Noticias 2005

DE LA GENERAL MOTORS AL MOLINO HARINERO DE LA HOZ DE LA VIEJA.
Una pareja Zaragozana deja su casa y su trabajo, en la GM y en una gestoria, para poner en marcha un establecimiento hostelero en una antigua fabrica de harina.

Teruel. Emilio Abós y Hortensia Bravo, ambos de 40 años, nacidos y residentes en Zaragoza, decidieron un buen dia que querían dar un giro de 180 grados a sus vidas, marcadas por el estrés de la vida urbana, los problemas laborales y otras circunstancias personales adversas. A través de Internet, conocieron de la existencia de un antiguo molino harinero en la Hoz de la Vieja en desuso reconvertido para usos turísticos, el Molino Alto. Lo visitaron el 20 de noviembre de 2004, les gustó y al día siguiente apalabraron su adquisición.

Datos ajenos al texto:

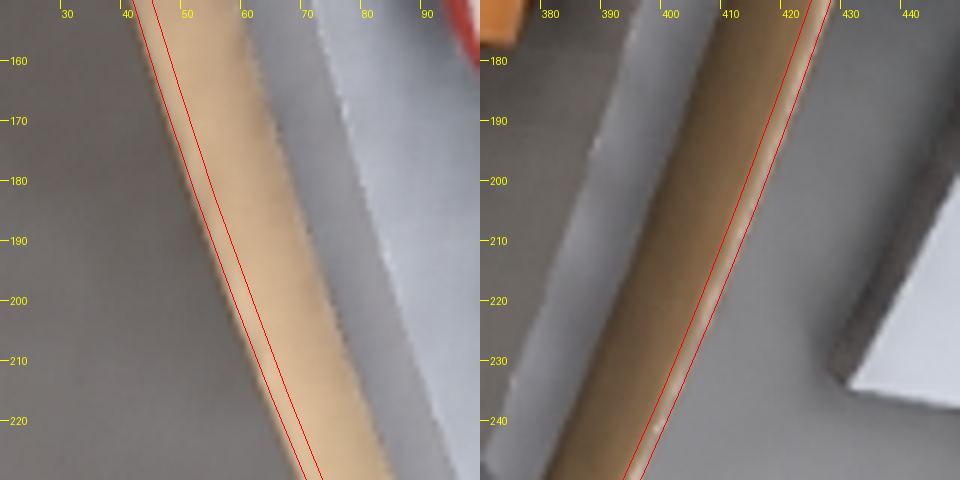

Se embarcaron así en el proyecto mas ambicioso de sus vidas, y también el mas arriesgado. Acaban de establecerse en la antigua fábrica de harina y están en plena vorágine de reformas para adaptarlas a las necesidades de la clientela potencial. Invertirán todos sus ahorros en el proyecto. Lo que tienen claro es que no hay vuelta atrás. Su futuro esta en la Hoz. 

Hortensia Bravo estaba cansada de su trabajo como graduada social en Zaragoza y su marido, operario de la General Motors, "lo tenia todavía peor". La empresa automovilística atravesaba dificultades y Emilio había tenido alguno problema de salud vinculado a su trabajo. " Nos decidimos a comprar el Molino Alto rápidamente, pero no con precipitación -dice la mujer-. Habíamos hablado muchas veces, y sopesado los inconvenientes que podríamos encontrarnos. Al final, nos liamos la manta a la cabeza y afrontamos el desafío". No conocían la zona hasta que en marzo de 2005 empezaron a venir asiduamente todos los fines de semana para acometer que requiere el edificio, de tres siglos de antigüedad pero sometido a sucesivas reformas. "Aunque la estructura esta muy bien, queremos hacer cambios en el interior, sobre todo en la decoración, y mejorar los servicios, con la instalación de un sistema de calefacción y una nueva cocina, entre otras mejoras", dice Hortensia. El lugar tiene "mucha posibilidades" añade. El edificio esta rodeado de un autentico vergel, con huerto, corral y una frondosa vegetación, a unos cientos de metros del casco urbano y cerca de un arroyo. 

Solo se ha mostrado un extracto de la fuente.